3. First design SMART GRID - Then build what you designed

Engineering virtues that have stood the test of time suggest that simpler and cheaper is generally better.

DOE, NIST, and the author of the above video have not been fully forthcoming on exactly what SMART GRID is and how it would work.

Before spending all of the 11 billion allocated in the STIMULUS and OMNIBUS spending bills for smart grid we should fully engineer smart grid and formalize all of the protocols and standards that will be required to allow interactive devices and smart meters to talk to each other on the new grid.

Why is there so much enthusiasm for a SMART GRID that will be massively more complicated to build and much more difficult to keep operating?

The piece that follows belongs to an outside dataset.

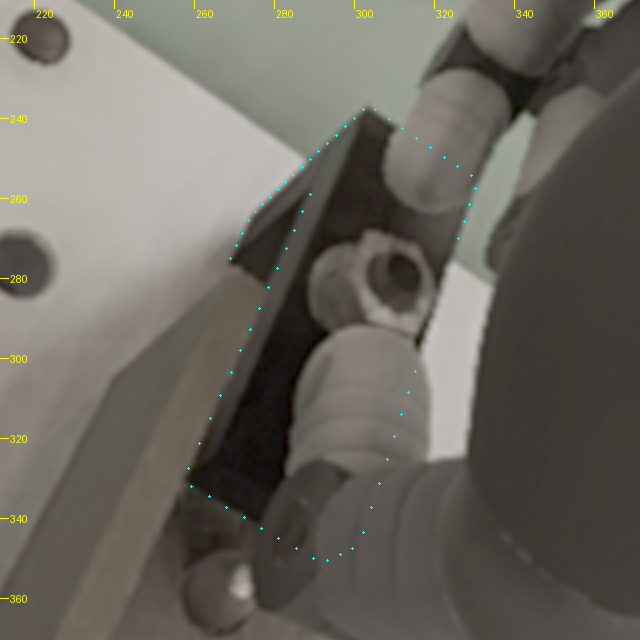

Why is it thrilling to consider bringing into existence a large distributed power system that is likely to have multitudes of hidden and difficult to diagnose failure modes and security vulnerabilities?

It is possible that a hastily implemented SMART GRID could constitute a massive security problem to hostile cyber attacks. It is also possible that remote data collection and communication features of SMART GRID could permit unethical spying, invasions of privacy, and compromises of personal freedom. Why are you thrilled to introduce this new worry into your life?

No one in the Department of Energy or Department of Commerce has really explicitly explained to the American people what they will be getting for their 11 billion of funding for SMART GRID. What new features of the grid will most American's actually need or use?

NIST and DOE should explicitly present to the American people a clear statement of the practical benefits citizens can expect to receive from SMART GRID technology.

Traditional centralized power generation and distribution tended to minimize the distance between where power was generated and where it was used. We were able to use the least copper and got the least power distribution losses by taking this traditional approach. Generating wind power in North Dakota and then trying to ship the power across the Country to Miami or Los Angeles will entail tremendous costs and few benefits. It is hard to see how, at the end of the day, the new SMART GRID could deliver remotely generated renewable energy at higher efficiency and with fewer losses than centralized local power generation and local use.

We should not spend the many billions of the authorized funds until we have fully engineered the system including design of all of the layered protocols and standards necessary to create the new interactive SMART GRID. Given the previous performance of government in creating new standards it may take many years (a decade?) to just design the interactive communication protocols and standards to allow smart devices to safely communicate and control one another on the new grid.

What experience of engineering by government committee consensus inclines you to believe that making America's power distribution infrastructure massively more costly and complex will serve you and the Country well?

Why not keep SMART GRID simple and uncomplicated so it can ultimately work reliably and safely.

What was wrong with DUMB GRID where you just plugged in the toaster and it worked?